Let $\Lambda$ be a real, positive definite, symmetric $n\times n$ matrix with ordered eigenvalues $0<\lambda_1\le\dots\le\lambda_n$. For any unit vector $y$, we can construct another matrix in the following fashion: $$M = \Lambda - \frac{(\Lambda y)(\Lambda y)^t}{y^t\Lambda y}$$ M is symmetric and positive semi-definite with a zero eigenvector $y$.
The question: what can be said about the other eigenvalues? For example, since M is symmetric, all other eigenvectors will be perpendicular to $y$. Take any such $x$, then $$x^tMx = x^t\Lambda x - \frac{(y^t\Lambda x)^2}{y^t\Lambda y}\le \lambda_n x^tx$$ and we conclude that the other eigenvalues cannot exceed the largest one of $\Lambda$. Is the same true for the smallest eigenvalue, i.e. the smallest non-zero eigenvalue of $M$ is at least as large as the smallest eigenvalue of $\Lambda$?

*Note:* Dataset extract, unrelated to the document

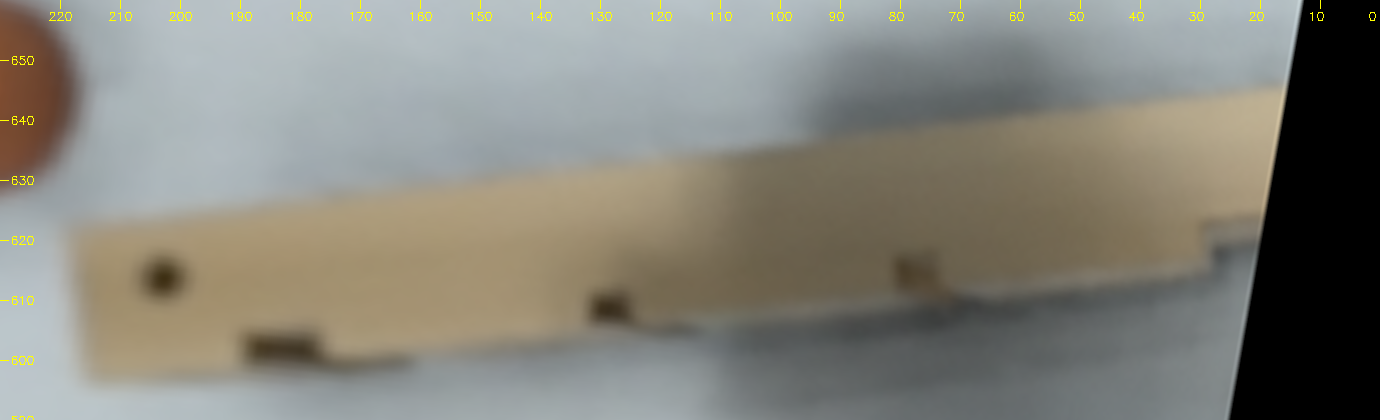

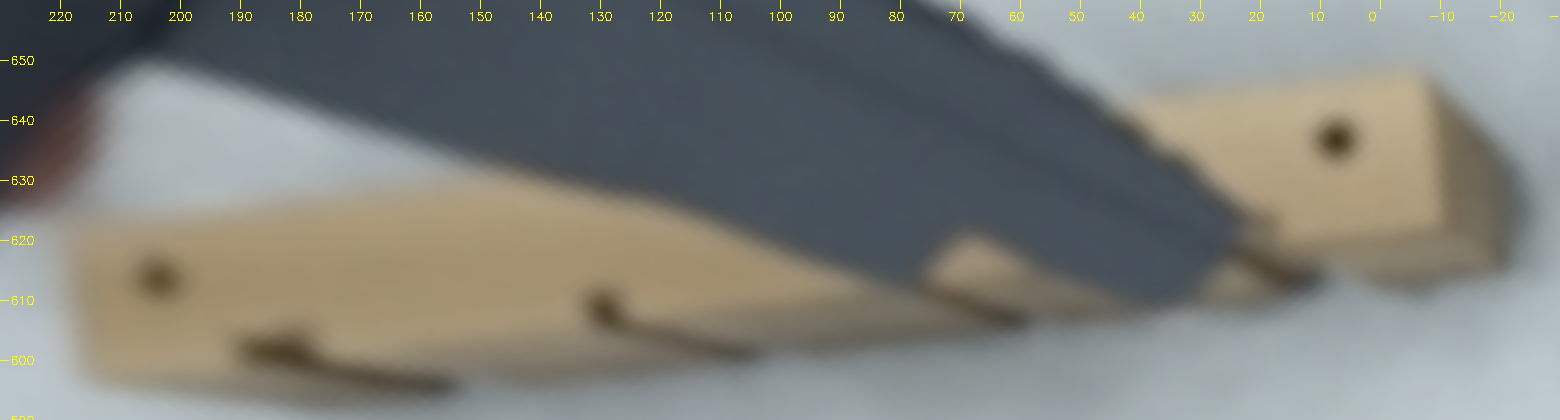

In short the answer is yes. Actually you can prove that there exists an ordering of the eigenvalues of the two matrices. The proof is easy; just use the min-max theorem, which states that for non-zero vectors $x$:
$$\lambda_k=\min_{U}\max_{x\in U, \dim U=k}\frac{x^t\Lambda x}{{||x||}^2}$$
but since we know that:
$$\frac{x^t\Lambda x}{{||x||}^2}\geq \frac{x^tM x}{{||x||}^2}$$
The result that the k-th larger eigenvalue of $\Lambda$ exceeds that of $M$ readily follows:
$$\lambda_k\geq \mu_k$$
where $\Lambda x_k=\lambda_kx_k$ , $M y_k=\mu_ky_k$, and the eigenvalues are ordered.